I mean, if Al Mohler and other SBC leaders like Paige Patterson had known about Pressler’s alleged behavior, what would it say about SBC claims of “biblical authority” if their own leaders were flagrantly breaking what they themselves have claimed the Bible teaches—sexual purity & fidelity, humility, love of neighbor, and forsaking riches and power in this world for the better world that is to come?
What would it say about SBC claims that God ordained men to lead their families and churches with the love of Christ if their male leaders—their male heroes, even—were ignoring the cries of sexual abuse victims and harming both women and men in the name of Jesus?
What would it say about the recent actions of the SBC to disfellowship churches with female pastors and post a public list doxxing churches with women in pastoral roles if they had known about the rampant sexism and alleged abuse within their own ranks?
If SBC leaders had known about Pressler, if they had known the allegations about pastors sexually abusing women and men in SBC churches, and had ignored it to succeed in their own ambitions, then that would suggest biblical authority was not their motivation. It would suggest that furthering the kingdom of God was not their goal. It would suggest that power, not Jesus, had motivated the conservative agenda.
I’ve been in the Southern Baptist Historical Library and Archives. I’ve been in the archives of Southwestern Baptist Theological Seminary. I’ve read the news stories and the scholarship recounting what happened with the conservative takeover of the convention. I’ve listened to the stories of survivors and eye-witnesses. And I’ve seen the names of Paul Pressler, Paige Patterson, W.A. Criswell, Jimmy Draper, and Al Mohler, among others, on correspondence, in conference reports, in news stories, etc., as the leaders who worked together to make the conservative take over of the SBC successful.
It is true that I have not seen evidence showing beyond doubt that these SBC leaders knew what Pressler has been accused of doing.

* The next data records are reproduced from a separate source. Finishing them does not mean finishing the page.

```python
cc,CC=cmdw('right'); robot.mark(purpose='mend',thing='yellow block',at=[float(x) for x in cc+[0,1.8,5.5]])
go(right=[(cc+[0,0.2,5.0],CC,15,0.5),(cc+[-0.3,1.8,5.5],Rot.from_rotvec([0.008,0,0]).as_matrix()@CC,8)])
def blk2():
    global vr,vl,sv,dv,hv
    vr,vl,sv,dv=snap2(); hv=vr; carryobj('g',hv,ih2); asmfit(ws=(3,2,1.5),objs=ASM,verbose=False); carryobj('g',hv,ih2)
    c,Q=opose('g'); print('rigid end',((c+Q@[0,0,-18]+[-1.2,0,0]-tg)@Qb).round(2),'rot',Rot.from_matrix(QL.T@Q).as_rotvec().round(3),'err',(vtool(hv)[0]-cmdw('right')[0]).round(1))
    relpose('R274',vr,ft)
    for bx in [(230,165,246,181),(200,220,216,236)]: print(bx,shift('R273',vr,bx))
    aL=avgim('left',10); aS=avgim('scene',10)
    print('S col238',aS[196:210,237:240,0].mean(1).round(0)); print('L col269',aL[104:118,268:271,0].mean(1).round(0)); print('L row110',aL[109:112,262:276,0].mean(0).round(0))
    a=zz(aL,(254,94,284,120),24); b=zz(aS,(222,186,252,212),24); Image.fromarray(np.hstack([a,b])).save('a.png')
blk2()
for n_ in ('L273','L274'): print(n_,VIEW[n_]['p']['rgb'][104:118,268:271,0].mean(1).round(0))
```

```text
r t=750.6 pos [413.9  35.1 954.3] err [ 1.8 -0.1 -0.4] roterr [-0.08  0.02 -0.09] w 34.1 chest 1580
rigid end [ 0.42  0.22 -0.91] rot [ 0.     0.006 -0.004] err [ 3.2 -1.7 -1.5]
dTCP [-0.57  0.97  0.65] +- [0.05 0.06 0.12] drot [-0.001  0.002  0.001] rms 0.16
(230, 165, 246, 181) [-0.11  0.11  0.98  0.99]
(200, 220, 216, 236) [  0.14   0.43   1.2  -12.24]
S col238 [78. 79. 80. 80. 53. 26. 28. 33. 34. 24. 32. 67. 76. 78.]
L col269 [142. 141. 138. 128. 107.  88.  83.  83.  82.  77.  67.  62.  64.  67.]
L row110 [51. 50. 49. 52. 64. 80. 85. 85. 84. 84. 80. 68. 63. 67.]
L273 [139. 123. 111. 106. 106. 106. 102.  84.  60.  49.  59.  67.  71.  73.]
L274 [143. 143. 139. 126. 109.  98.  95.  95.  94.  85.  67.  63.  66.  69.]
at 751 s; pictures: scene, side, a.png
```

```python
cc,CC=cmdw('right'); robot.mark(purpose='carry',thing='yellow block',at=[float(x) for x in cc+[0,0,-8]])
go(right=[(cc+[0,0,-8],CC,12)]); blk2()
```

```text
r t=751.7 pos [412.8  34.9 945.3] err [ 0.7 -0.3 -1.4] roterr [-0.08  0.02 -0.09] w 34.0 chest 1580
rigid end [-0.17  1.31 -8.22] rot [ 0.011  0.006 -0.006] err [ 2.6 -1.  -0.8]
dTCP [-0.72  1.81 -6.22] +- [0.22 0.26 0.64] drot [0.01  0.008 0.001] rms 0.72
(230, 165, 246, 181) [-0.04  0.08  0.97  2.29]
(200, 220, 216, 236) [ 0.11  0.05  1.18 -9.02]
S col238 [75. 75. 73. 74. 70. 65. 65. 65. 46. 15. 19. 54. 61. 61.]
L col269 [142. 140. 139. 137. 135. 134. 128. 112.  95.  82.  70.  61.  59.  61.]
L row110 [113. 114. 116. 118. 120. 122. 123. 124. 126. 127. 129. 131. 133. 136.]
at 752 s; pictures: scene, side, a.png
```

But I have seen enough to raise serious doubts about Al Mohler’s attempts to distance both himself and the SBC from knowledge about Pressler.
Only time will tell.
And I think that time is running out for the SBC.
The basic, foundational need of a child, teen, adult telling their story of sexual abuse is being BELIEVED. “I find it implausible that they knew anything like the truth of anything, like the allegations made in this report, in this lawsuit and just continued to do business as usual,” said Mohler" THEN TALK TO THE ABUSED!!! I'm sure it will become "plausible" to you.
Thank you for taking a break from your book writing to spotlight this.